Her parents were opposed to her desire to enter religious life but she nonetheless entered the Third Order of Saint Francis in 1850.
Alongside eight other women she joined and took the name of "Maria Theresia". She established the Sisters of Saint Francis of Perpetual Adoration on 20 July 1863.
During the war years of 1870-1871, eight hundred wounded soldiers were cared for by the Sisters from Olpe. Mother Maria Theresia decided to begin a new foundation in North America.
The first missionaries arrived in Lafayette, Indiana, in December 1875 and began their work of caring for the sick.
By 1882 legal restrictions in Germany had eased, and new members were again admitted. Bonzel died on February 6, 1905 at Olpe. The order at the time of her death had 73 branches in Germany and 49 in North America.
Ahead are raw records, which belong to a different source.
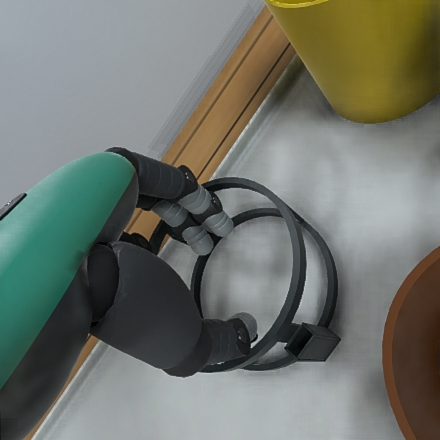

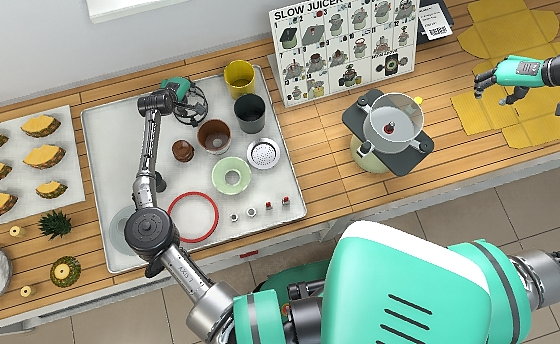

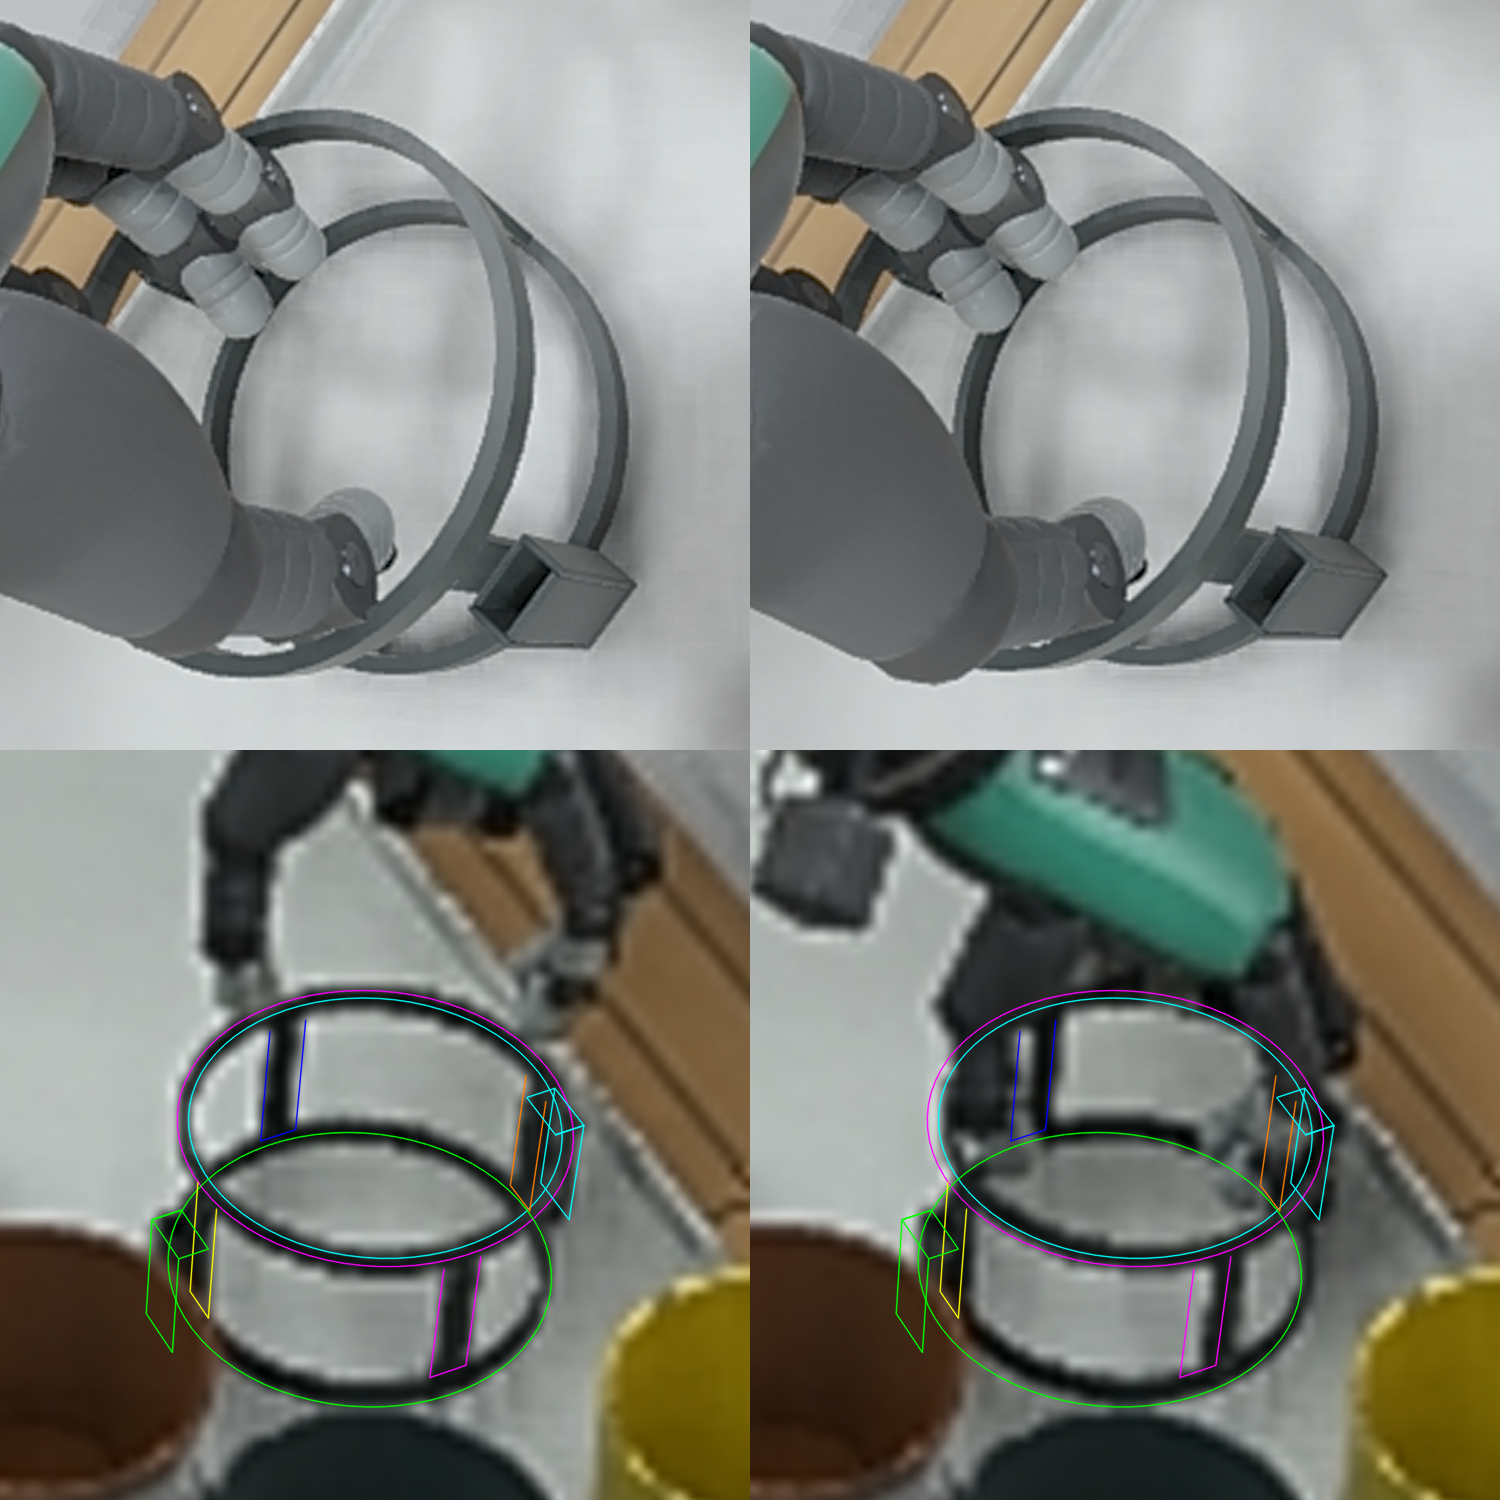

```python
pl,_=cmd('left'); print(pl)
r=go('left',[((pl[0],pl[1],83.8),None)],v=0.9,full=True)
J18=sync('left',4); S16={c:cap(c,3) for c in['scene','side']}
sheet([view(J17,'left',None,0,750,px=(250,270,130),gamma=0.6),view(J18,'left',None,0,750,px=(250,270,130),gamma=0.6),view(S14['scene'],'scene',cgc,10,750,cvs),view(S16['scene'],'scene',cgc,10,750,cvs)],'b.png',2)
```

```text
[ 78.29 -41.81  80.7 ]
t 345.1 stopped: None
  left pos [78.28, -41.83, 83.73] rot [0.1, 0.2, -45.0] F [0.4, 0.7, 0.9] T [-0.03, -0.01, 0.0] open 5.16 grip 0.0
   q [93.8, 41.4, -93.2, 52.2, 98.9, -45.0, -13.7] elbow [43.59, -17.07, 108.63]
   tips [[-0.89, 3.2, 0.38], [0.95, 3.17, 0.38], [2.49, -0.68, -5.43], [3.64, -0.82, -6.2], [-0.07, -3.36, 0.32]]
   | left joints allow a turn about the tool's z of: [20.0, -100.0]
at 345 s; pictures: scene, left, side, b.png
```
The cause of beatification commenced under Pope John XXIII on 18 September 1961 which bestowed on her the title of Servant of God.
The Positio – which documented her life of heroic virtue – was submitted to the Congregation for the Causes of Saints which led to Pope Benedict XVI"s declaration of Bonzel to be Venerable on 27 March 2010. An investigation into a presumed miracle took place in 2001 and Pope Francis approved the miracle on 27 March 2013.
Cardinal Angelo Amato – on behalf of Pope Francis – presided over the beatification on 10 November 2013. The miracle involved the cure of a 4-year-old boy in Colorado Springs, Colorado.